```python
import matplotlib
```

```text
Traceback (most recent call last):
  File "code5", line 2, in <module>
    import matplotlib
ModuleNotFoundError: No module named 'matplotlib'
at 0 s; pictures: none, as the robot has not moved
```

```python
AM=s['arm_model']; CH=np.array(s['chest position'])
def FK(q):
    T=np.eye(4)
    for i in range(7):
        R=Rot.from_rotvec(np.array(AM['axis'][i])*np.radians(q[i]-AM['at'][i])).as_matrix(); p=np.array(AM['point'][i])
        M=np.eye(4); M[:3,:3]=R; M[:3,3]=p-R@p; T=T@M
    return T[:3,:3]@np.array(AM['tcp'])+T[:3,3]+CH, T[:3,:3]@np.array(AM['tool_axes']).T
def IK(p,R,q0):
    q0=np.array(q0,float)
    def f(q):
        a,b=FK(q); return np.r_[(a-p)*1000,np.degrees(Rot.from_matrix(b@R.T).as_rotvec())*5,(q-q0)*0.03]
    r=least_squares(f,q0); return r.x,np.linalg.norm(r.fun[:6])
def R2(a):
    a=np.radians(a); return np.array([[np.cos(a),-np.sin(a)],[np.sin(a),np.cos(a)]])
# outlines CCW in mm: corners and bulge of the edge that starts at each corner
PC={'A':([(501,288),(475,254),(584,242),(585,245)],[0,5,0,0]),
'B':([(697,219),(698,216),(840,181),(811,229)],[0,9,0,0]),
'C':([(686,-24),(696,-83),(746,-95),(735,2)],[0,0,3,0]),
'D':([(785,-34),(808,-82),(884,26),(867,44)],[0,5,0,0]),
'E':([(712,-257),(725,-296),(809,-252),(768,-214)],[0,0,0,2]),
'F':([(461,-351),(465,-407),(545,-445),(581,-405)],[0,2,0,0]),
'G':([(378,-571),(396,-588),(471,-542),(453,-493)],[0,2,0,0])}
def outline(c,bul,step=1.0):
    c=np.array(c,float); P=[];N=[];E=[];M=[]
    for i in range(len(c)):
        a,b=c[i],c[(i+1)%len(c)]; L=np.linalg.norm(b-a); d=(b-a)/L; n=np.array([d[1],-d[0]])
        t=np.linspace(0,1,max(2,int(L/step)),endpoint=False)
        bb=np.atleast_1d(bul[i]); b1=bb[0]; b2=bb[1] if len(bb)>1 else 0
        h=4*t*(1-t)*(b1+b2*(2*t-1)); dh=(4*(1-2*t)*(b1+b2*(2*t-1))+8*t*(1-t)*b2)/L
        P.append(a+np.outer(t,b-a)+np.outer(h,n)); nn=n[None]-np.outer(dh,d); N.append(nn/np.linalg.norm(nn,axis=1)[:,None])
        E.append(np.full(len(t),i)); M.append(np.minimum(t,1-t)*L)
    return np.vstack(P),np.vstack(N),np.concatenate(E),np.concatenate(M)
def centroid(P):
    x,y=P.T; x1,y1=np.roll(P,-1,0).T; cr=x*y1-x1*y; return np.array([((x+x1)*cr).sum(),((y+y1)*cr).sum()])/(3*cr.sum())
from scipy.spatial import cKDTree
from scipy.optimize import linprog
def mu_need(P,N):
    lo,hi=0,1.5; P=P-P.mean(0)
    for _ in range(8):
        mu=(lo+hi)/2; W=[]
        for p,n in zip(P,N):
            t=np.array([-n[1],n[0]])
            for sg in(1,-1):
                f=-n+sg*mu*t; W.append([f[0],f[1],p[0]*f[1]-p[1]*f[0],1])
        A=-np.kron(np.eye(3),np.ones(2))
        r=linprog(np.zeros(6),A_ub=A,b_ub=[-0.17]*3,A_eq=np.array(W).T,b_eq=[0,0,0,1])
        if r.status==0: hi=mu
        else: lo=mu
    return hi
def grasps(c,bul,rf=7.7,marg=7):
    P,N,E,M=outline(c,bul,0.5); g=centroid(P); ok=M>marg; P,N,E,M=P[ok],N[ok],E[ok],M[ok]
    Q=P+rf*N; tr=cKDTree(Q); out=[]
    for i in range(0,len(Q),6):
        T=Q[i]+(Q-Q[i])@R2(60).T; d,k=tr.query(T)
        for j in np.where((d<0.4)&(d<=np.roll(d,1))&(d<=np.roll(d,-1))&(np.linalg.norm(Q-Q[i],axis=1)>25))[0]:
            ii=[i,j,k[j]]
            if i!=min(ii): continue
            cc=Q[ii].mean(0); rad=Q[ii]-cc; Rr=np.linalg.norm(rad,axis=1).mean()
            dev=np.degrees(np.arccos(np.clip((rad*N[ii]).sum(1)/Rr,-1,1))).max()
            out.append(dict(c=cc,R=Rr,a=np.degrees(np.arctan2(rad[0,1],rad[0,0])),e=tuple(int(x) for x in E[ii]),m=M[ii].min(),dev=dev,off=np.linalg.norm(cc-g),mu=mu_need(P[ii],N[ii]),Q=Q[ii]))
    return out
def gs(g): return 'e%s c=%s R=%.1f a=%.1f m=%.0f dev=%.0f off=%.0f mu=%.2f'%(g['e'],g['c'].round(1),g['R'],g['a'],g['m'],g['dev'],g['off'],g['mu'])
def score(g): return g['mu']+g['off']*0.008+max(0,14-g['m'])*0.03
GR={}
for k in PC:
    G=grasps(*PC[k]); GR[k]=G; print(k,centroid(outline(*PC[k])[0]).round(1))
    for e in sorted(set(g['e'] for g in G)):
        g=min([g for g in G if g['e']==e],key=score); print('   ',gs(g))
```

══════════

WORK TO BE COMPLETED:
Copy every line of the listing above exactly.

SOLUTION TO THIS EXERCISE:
```python
import matplotlib
```

```text
Traceback (most recent call last):
  File "code5", line 2, in <module>
    import matplotlib
ModuleNotFoundError: No module named 'matplotlib'
at 0 s; pictures: none, as the robot has not moved
```

```python
AM=s['arm_model']; CH=np.array(s['chest position'])
def FK(q):
    T=np.eye(4)
    for i in range(7):
        R=Rot.from_rotvec(np.array(AM['axis'][i])*np.radians(q[i]-AM['at'][i])).as_matrix(); p=np.array(AM['point'][i])
        M=np.eye(4); M[:3,:3]=R; M[:3,3]=p-R@p; T=T@M
    return T[:3,:3]@np.array(AM['tcp'])+T[:3,3]+CH, T[:3,:3]@np.array(AM['tool_axes']).T
def IK(p,R,q0):
    q0=np.array(q0,float)
    def f(q):
        a,b=FK(q); return np.r_[(a-p)*1000,np.degrees(Rot.from_matrix(b@R.T).as_rotvec())*5,(q-q0)*0.03]
    r=least_squares(f,q0); return r.x,np.linalg.norm(r.fun[:6])
def R2(a):
    a=np.radians(a); return np.array([[np.cos(a),-np.sin(a)],[np.sin(a),np.cos(a)]])
# outlines CCW in mm: corners and bulge of the edge that starts at each corner
PC={'A':([(501,288),(475,254),(584,242),(585,245)],[0,5,0,0]),
'B':([(697,219),(698,216),(840,181),(811,229)],[0,9,0,0]),
'C':([(686,-24),(696,-83),(746,-95),(735,2)],[0,0,3,0]),
'D':([(785,-34),(808,-82),(884,26),(867,44)],[0,5,0,0]),
'E':([(712,-257),(725,-296),(809,-252),(768,-214)],[0,0,0,2]),
'F':([(461,-351),(465,-407),(545,-445),(581,-405)],[0,2,0,0]),
'G':([(378,-571),(396,-588),(471,-542),(453,-493)],[0,2,0,0])}
def outline(c,bul,step=1.0):
    c=np.array(c,float); P=[];N=[];E=[];M=[]
    for i in range(len(c)):
        a,b=c[i],c[(i+1)%len(c)]; L=np.linalg.norm(b-a); d=(b-a)/L; n=np.array([d[1],-d[0]])
        t=np.linspace(0,1,max(2,int(L/step)),endpoint=False)
        bb=np.atleast_1d(bul[i]); b1=bb[0]; b2=bb[1] if len(bb)>1 else 0
        h=4*t*(1-t)*(b1+b2*(2*t-1)); dh=(4*(1-2*t)*(b1+b2*(2*t-1))+8*t*(1-t)*b2)/L
        P.append(a+np.outer(t,b-a)+np.outer(h,n)); nn=n[None]-np.outer(dh,d); N.append(nn/np.linalg.norm(nn,axis=1)[:,None])
        E.append(np.full(len(t),i)); M.append(np.minimum(t,1-t)*L)
    return np.vstack(P),np.vstack(N),np.concatenate(E),np.concatenate(M)
def centroid(P):
    x,y=P.T; x1,y1=np.roll(P,-1,0).T; cr=x*y1-x1*y; return np.array([((x+x1)*cr).sum(),((y+y1)*cr).sum()])/(3*cr.sum())
from scipy.spatial import cKDTree
from scipy.optimize import linprog
def mu_need(P,N):
    lo,hi=0,1.5; P=P-P.mean(0)
    for _ in range(8):
        mu=(lo+hi)/2; W=[]
        for p,n in zip(P,N):
            t=np.array([-n[1],n[0]])
            for sg in(1,-1):
                f=-n+sg*mu*t; W.append([f[0],f[1],p[0]*f[1]-p[1]*f[0],1])
        A=-np.kron(np.eye(3),np.ones(2))
        r=linprog(np.zeros(6),A_ub=A,b_ub=[-0.17]*3,A_eq=np.array(W).T,b_eq=[0,0,0,1])
        if r.status==0: hi=mu
        else: lo=mu
    return hi
def grasps(c,bul,rf=7.7,marg=7):
    P,N,E,M=outline(c,bul,0.5); g=centroid(P); ok=M>marg; P,N,E,M=P[ok],N[ok],E[ok],M[ok]
    Q=P+rf*N; tr=cKDTree(Q); out=[]
    for i in range(0,len(Q),6):
        T=Q[i]+(Q-Q[i])@R2(60).T; d,k=tr.query(T)
        for j in np.where((d<0.4)&(d<=np.roll(d,1))&(d<=np.roll(d,-1))&(np.linalg.norm(Q-Q[i],axis=1)>25))[0]:
            ii=[i,j,k[j]]
            if i!=min(ii): continue
            cc=Q[ii].mean(0); rad=Q[ii]-cc; Rr=np.linalg.norm(rad,axis=1).mean()
            dev=np.degrees(np.arccos(np.clip((rad*N[ii]).sum(1)/Rr,-1,1))).max()
            out.append(dict(c=cc,R=Rr,a=np.degrees(np.arctan2(rad[0,1],rad[0,0])),e=tuple(int(x) for x in E[ii]),m=M[ii].min(),dev=dev,off=np.linalg.norm(cc-g),mu=mu_need(P[ii],N[ii]),Q=Q[ii]))
    return out
def gs(g): return 'e%s c=%s R=%.1f a=%.1f m=%.0f dev=%.0f off=%.0f mu=%.2f'%(g['e'],g['c'].round(1),g['R'],g['a'],g['m'],g['dev'],g['off'],g['mu'])
def score(g): return g['mu']+g['off']*0.008+max(0,14-g['m'])*0.03
GR={}
for k in PC:
    G=grasps(*PC[k]); GR[k]=G; print(k,centroid(outline(*PC[k])[0]).round(1))
    for e in sorted(set(g['e'] for g in G)):
        g=min([g for g in G if g['e']==e],key=score); print('   ',gs(g))
```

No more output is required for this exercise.